Glenn: Yeah, that's a great question. So a couple things we have to think about. One of the things that AT&T has, is we have a plethora of assets in our networks, and what people don't talk enough about is WiFi, okay? WiFi is... customers love it, we all use it, right? You have it at home, you have it at your office, right? You might even have it at Starbucks, because obviously we have 20,000 hotspots, our closest competitor's got I think five, I mean, so we dominate that space. So we really need to utilize all those assets to be efficient with our networks, and let me give you an example. So if you had an e-book, and at night when you receive all that information and you receive all those subscriptions, you receive those over WiFi, which would reduce the capacity on our network, right? At the same time, when you go out in the world and you're doing your thing, you have our wide-area network supporting you, and when you walk into your office or you go out to get a cup of coffee, or you go to McDonald's or one of our hotspots, you have that. It's really that ubiquitous coverage, but that facts are that we need those devices to be smart enough to find the WiFi first. The customers just don't care what network they're on, as long as they get the throughput they need to do what they want. And so the future really is making sure that we're efficiently using all of our assets, and by the way, I think customers want that. You know, we all know you get a great experience on WiFi, and you get a great experience on our wide-area network. Second point is, we two years ago launched probably the greatest device in the history of our business, which is the iPhone. It's a very data-centric and intensive device. We have had absolutely no issues with capacity. We've planned ahead, we've thought ahead, and I think the same thing goes in this space. Whether it's a netbook, or it's a portable navigation device, we need to make sure we're doing a great job of thinking ahead and keeping our network well ahead of any needs of our customers. And I believe that we've done a great job of that the last four or five years, and we'll continue to.
EM: Right.

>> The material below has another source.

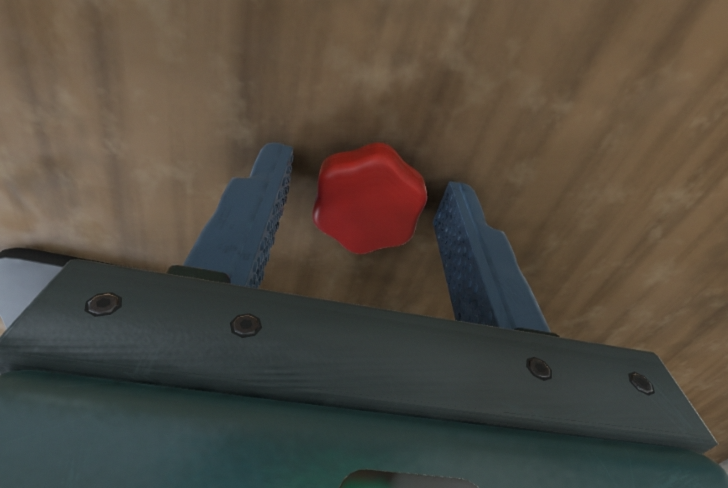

Now, where do you see connected devices in general in the technology cycle compared to smartphones and feature phones? What I'm getting at specifically, I guess, would be the transition to LTE, the transition to 7.2 megabit and beyond on HSPA. Do you see those closely aligned? Do you think phones are going to take the lead? Are connected devices going to take the lead?

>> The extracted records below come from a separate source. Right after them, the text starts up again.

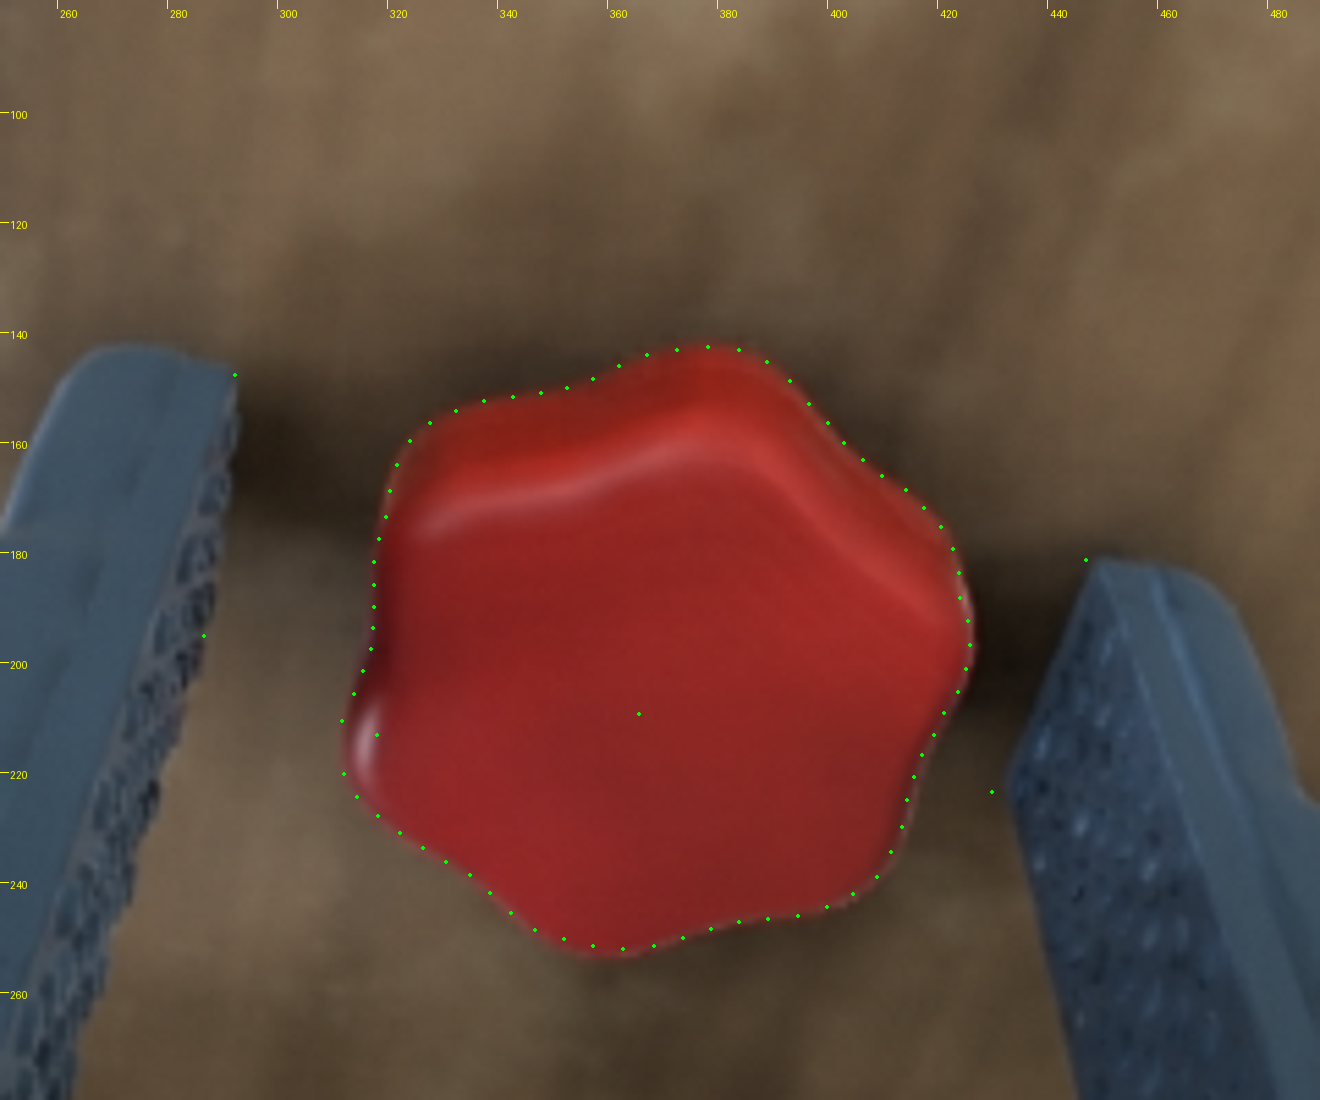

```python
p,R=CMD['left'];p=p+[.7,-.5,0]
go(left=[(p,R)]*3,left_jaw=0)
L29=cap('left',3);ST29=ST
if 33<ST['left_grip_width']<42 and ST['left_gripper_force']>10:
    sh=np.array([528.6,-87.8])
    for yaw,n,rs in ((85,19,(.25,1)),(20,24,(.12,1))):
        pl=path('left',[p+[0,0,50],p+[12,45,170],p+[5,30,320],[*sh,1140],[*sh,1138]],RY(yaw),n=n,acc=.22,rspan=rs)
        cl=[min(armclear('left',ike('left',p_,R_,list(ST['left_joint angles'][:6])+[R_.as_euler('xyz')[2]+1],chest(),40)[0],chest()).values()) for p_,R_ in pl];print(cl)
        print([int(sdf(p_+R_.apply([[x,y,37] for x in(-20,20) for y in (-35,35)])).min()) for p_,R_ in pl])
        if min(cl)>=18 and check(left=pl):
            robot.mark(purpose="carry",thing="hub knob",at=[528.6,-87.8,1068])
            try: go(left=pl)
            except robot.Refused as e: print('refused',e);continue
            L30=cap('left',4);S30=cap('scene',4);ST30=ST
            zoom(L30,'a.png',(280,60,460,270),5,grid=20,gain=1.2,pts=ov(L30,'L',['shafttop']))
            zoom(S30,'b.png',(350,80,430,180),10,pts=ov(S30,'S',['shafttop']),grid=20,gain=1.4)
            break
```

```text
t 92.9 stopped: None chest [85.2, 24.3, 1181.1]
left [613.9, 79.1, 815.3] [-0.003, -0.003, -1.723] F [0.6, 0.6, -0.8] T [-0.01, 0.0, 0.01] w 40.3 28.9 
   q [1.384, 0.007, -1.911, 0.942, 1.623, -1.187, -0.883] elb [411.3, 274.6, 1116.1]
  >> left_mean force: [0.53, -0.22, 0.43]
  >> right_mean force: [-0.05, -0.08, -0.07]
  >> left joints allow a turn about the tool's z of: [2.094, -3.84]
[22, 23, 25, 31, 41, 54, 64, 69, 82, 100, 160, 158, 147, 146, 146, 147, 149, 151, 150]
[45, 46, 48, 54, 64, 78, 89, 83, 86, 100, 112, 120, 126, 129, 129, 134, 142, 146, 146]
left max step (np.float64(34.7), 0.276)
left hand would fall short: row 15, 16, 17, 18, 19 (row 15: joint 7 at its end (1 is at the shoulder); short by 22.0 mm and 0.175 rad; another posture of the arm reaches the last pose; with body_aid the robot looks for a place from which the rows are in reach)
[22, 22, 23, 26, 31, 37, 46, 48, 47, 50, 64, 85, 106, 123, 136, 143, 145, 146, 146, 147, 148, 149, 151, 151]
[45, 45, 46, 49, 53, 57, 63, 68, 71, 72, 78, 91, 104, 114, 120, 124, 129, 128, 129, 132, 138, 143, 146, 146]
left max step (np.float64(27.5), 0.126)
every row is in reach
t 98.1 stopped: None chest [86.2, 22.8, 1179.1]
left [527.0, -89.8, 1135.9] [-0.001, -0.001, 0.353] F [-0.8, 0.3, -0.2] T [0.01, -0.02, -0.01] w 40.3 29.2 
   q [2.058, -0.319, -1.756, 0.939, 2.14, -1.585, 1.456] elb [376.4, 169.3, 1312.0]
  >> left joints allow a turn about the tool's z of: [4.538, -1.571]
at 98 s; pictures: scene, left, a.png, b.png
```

Glenn: You know, it's a really good question. I think it's more around the customer than the segment. You know, I get asked all the time, do I think that if MIDs are successful, will there be less smartphones sold? Yes, there will be, right? You know, because a MID and a smartphone, they're close. But do I think that because we have netbooks and e-books and all those other things that there'll be less people carrying a smartphone or a device for their daily use? I don't, I really don't. I think that when we look at how we're looking at our roadmap from 7.2 trials to HSPA+, which should get us, you know, to 20 megabits, and then to LTE, we need to make sure as we build these devices that they work and that they're also backwards compatible on all those networks. That's critical for our customers' experience that they have. At the same time, we as a carrier want to give customers as much choice as possible. So having all these devices just really gives you choice as a customer, and you may say, you know what? Since I have my new e-book, I really don't need a netbook, I'm just gonna have a desktop at home and my flip phone in my pocket. Other people who are technoids like me, you know, I'll probably still want my smartphone, I'll probably still gonna want to have a MID, so I don't have to take my laptop when I travel all the time. And we'll all pick and choose. The fun part will be to watch what wins. The other fun part is gonna be, there's so many players that want to get in this market, there's going to be great innovation. I mean, you're going to see some things, you know, just pure and simple in the device itself that are gonna be pretty phenomenal.
EM: So ultimately, the question of what kinds of devices make it to those new networks first is going to depend more on how they succeed relative to one another than...
Glenn: Customer demand, it's that simple. I mean, you know, I don't think there's any notion in AT&T that we're gonna hold back any devices. We're going full bore, and we're gonna bring them out, we're gonna see how customers like them. We're going to see how customers... I always said they vote with their wallets, right? And we'll watch how they do, but we are going, in my space, very fast forward. David Christopher, our CMO, is going very fast forward as far as our text-centric devices and all the things he's bringing out. So we really believe our device portfolio today completely differentiates us from the other carriers, and as we get into this merged device space it's just going to give us a further lead.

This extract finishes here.